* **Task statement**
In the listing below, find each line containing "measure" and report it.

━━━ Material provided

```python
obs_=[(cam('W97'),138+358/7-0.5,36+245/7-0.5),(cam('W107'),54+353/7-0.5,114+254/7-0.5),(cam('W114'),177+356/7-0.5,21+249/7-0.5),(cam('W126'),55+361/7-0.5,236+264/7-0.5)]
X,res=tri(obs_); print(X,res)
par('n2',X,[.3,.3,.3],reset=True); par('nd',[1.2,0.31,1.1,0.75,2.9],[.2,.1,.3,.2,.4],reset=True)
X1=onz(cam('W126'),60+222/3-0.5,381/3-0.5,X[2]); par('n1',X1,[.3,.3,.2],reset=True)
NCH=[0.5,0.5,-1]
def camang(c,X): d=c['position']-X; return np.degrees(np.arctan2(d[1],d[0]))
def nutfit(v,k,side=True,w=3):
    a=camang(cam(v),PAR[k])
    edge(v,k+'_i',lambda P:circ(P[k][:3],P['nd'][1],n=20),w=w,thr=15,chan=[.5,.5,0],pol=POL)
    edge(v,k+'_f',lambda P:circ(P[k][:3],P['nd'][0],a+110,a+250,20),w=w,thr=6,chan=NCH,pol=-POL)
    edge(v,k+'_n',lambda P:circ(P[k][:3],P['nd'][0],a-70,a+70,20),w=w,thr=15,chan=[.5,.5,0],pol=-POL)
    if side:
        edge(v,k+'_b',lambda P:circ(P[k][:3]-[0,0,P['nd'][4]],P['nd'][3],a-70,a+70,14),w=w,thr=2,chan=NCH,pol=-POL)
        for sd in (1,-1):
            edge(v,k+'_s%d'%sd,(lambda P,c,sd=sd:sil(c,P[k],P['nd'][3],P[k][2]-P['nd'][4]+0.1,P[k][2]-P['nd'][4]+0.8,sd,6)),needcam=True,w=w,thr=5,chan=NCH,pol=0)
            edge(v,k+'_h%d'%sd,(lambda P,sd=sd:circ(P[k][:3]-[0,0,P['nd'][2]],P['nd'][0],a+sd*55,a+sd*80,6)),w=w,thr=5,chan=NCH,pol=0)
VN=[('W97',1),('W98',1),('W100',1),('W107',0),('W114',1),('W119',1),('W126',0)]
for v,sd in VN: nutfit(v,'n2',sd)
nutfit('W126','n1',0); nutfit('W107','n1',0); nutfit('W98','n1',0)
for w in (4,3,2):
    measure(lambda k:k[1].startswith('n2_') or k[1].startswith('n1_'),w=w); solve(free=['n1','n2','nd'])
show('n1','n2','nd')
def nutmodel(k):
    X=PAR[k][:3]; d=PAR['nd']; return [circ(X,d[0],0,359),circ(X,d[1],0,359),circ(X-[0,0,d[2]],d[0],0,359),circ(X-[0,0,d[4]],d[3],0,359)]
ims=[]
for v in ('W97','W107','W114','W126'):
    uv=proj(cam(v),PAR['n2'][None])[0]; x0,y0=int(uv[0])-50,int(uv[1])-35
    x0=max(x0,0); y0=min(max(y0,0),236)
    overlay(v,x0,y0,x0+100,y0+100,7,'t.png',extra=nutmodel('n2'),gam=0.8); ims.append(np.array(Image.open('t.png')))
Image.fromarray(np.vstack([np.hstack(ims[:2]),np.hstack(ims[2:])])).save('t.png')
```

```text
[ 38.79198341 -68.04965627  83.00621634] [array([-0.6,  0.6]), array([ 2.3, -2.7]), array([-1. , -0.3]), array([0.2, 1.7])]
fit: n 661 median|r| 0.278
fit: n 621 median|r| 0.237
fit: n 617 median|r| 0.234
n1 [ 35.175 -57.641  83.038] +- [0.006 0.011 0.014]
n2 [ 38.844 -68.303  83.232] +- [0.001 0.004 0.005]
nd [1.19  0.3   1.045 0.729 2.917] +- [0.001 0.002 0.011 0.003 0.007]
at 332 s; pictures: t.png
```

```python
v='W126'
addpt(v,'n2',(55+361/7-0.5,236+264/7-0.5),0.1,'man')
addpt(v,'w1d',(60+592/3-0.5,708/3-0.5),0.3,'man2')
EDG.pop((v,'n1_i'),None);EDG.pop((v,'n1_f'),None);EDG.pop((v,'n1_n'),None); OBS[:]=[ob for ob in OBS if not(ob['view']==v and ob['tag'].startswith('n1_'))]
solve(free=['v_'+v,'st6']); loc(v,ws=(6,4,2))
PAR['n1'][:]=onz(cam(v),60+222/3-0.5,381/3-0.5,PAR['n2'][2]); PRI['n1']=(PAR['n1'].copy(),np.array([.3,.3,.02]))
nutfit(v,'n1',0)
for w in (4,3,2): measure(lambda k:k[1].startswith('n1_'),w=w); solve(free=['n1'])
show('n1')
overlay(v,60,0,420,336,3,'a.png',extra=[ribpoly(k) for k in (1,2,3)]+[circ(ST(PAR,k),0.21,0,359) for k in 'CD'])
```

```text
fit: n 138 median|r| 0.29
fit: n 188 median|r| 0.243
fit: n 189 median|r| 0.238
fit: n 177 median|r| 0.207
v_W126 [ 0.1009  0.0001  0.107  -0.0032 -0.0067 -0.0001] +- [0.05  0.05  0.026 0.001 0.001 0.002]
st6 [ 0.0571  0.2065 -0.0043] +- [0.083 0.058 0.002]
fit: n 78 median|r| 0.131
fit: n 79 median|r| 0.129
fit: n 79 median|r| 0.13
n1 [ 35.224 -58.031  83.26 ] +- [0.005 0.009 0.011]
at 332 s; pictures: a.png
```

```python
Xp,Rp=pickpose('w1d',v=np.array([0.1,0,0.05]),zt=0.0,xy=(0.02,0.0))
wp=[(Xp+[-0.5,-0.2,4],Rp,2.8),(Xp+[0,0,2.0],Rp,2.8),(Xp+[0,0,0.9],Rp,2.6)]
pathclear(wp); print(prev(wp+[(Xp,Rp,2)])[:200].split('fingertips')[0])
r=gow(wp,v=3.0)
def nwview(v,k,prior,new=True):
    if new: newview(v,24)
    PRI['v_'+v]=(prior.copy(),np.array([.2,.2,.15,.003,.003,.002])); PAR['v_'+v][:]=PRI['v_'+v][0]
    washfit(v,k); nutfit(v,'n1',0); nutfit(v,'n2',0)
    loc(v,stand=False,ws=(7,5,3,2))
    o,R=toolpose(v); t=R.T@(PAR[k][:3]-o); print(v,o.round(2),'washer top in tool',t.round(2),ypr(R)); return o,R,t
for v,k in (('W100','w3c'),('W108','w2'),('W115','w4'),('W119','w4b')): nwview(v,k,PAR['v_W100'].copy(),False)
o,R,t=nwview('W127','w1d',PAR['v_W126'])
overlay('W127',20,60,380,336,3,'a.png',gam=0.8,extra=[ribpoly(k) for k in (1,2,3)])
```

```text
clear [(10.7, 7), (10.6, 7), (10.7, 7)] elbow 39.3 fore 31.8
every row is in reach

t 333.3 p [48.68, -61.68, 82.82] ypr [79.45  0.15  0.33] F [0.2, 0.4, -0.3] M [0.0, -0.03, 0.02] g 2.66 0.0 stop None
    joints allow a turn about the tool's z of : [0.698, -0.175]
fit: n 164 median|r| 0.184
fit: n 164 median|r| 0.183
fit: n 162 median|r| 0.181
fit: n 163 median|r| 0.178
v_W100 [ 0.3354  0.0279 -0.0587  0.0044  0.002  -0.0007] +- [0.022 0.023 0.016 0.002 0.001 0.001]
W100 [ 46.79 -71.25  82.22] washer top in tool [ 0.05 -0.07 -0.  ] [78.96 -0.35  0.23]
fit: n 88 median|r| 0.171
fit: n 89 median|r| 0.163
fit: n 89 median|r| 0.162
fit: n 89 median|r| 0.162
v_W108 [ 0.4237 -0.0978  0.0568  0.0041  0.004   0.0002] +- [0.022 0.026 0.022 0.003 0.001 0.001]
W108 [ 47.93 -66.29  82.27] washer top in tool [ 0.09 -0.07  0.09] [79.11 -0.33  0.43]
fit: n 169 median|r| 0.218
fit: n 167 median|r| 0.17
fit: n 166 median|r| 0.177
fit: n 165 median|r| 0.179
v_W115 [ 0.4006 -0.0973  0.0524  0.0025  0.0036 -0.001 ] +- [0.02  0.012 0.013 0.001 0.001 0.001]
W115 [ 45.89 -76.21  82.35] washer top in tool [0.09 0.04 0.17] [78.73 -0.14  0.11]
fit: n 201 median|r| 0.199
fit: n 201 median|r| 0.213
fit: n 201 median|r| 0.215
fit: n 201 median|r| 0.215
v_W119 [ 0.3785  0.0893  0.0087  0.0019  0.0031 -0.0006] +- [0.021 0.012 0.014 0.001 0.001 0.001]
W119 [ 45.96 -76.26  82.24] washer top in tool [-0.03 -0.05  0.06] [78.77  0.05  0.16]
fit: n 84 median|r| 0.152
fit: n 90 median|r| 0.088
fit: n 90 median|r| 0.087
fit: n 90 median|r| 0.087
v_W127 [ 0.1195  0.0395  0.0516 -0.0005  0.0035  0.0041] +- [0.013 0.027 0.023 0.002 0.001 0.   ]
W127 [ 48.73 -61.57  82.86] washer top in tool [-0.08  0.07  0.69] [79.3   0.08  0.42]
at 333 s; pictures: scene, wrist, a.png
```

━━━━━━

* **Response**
    measure(lambda k:k[1].startswith('n2_') or k[1].startswith('n1_'),w=w); solve(free=['n1','n2','nd'])
for w in (4,3,2): measure(lambda k:k[1].startswith('n1_'),w=w); solve(free=['n1'])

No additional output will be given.